Le segment In Memoriam de la 91e cérémonie des Oscars, dans tout juste un mois, comportera hélas le nom d'une icône française : Michel Legrand, trois fois primé lors de la grand-messe du cinéma, est mort dans la nuit vendredi 25 au samedi 26 janvier 2019, à l'âge de 86 ans. C'est si jeune, pour un homme qui était encore animé d'une telle vitalité créatrice...
Le fameux compositeur, créateur entre beaucoup d'autres des thèmes des films Les Parapluies de Cherbourg et Les Demoiselles de Rochefort, "s'est éteint chez lui à 3h du matin aux côtés de son épouse la comédienne Macha Méril", a indiqué son attaché de presse à l'AFP. Le couple s'était marié en 2014, près de quarante ans après leur premier béguin. Entre-temps, Michel Legrand avait été marié à deux reprises (avec Christine Bouchard puis Isabelle Rondon) et avait vécu avec la harpiste Catherine Michel. Il était le père de quatre enfants, deux filles et deux garçons : Dominique Rageys (66 ans), Hervé Legrand (59 ans), Benjamin Legrand (56 ans) et Eugénie Angot (48 ans).
La disparition de Michel Legrand, quelques semaines après celle de Francis Lai, survient alors qu'il devait monter en avril prochain sur la scène du Grand Rex à Paris pour donner deux concerts événements en compagnie de l'accordéoniste Richard Galliano, la soprano Natalie Dessay, le compositeur Michel Portal et le guitariste Sylvain Luc.
D'abord accompagnateur et arrangeur pour des chanteurs, Michel Legrand avait commencé à composer des musiques de films dans les années 60 avec l'émergence de la Nouvelle vague, travaillant pour Agnès Varda, Jean-Luc Godard, et surtout son complice préféré Jacques Demy. Outre les musiques des Parapluies de Cherbourg et des Demoiselles de Rochefort, qui ont lancé la comédie musicale à la française, on lui doit aussi celle de Peau d'âne, qui connaît depuis novembre dernier (et jusqu'à la mi-février) une adaptation à la scène au théâtre Marigny, pour laquelle il avait d'ailleurs créé spécialement des musiques supplémentaires. Il avait d'ailleurs assisté à la première, à l'occasion de la réouverture de Marigny, recevant une ovation longue de vingt minutes ; ce fut son ultime apparition publique.

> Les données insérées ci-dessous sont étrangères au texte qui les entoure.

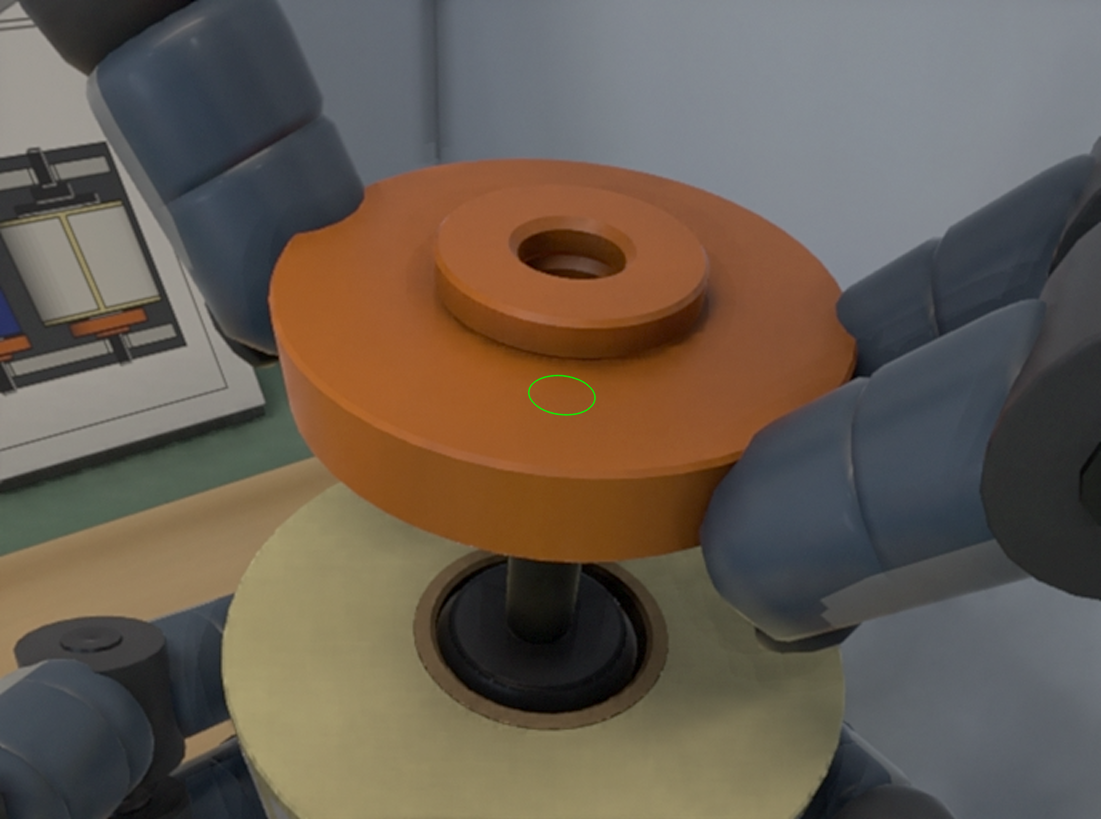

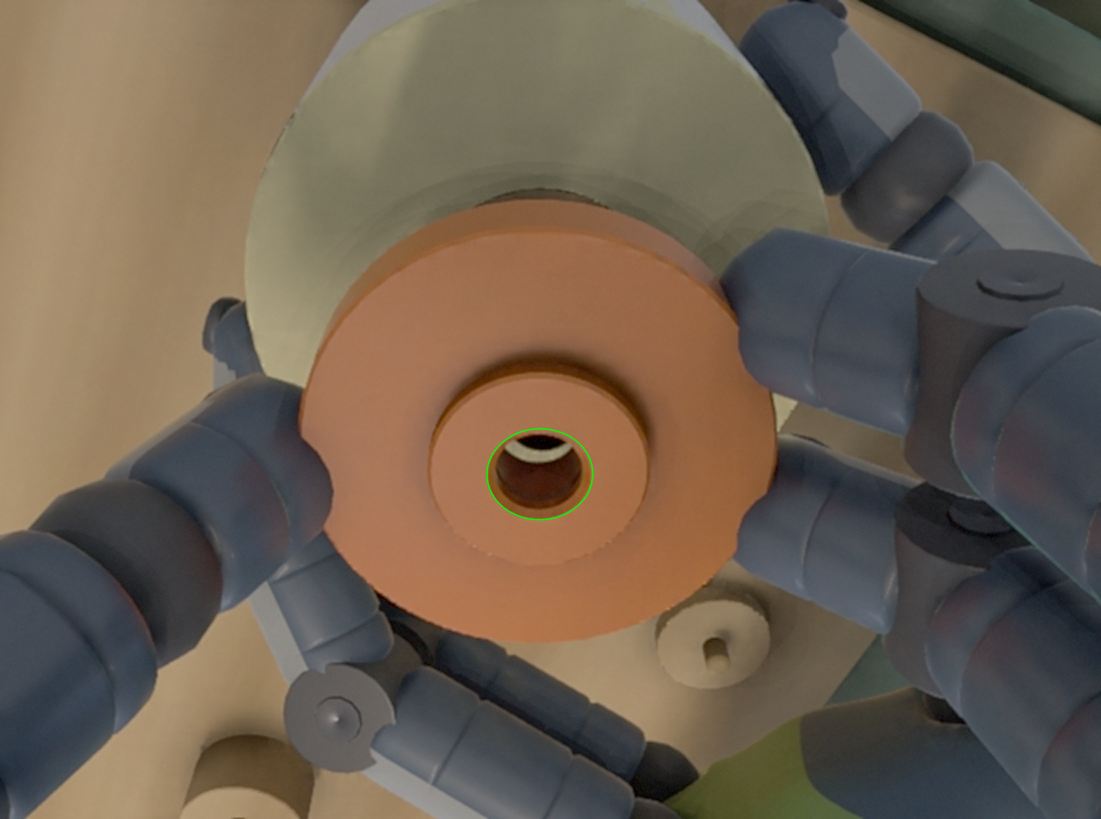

En pleine gloire, il avait décidé de s'installer aux États-Unis en 1966. Il s'était vu confier par Henry Mancini, grand compositeur pour le cinéma, l'opportunité d'écrire la musique de L'affaire Thomas Crown, qui lui valut en 1969 le premier de ses trois Oscars (pour la chanson Les moulins de mon coeur), suivi en 1972 par Un été 42 et en 1984 par Yentl.
Parmi les toutes premières réactions, l'AFP a recueilli celle de son confrère Vladimir Cosma, qui, en quelques mots, en a dressé un portrait saisissant et fidèle : "Pour moi, il est immortel, de par sa musique et sa personnalité. C'était une personnalité tellement optimiste, avec une sorte de naïveté dans l'optimisme, il voyait tout en rose !" Mais aujourd'hui est bien un jour noir pour les arts.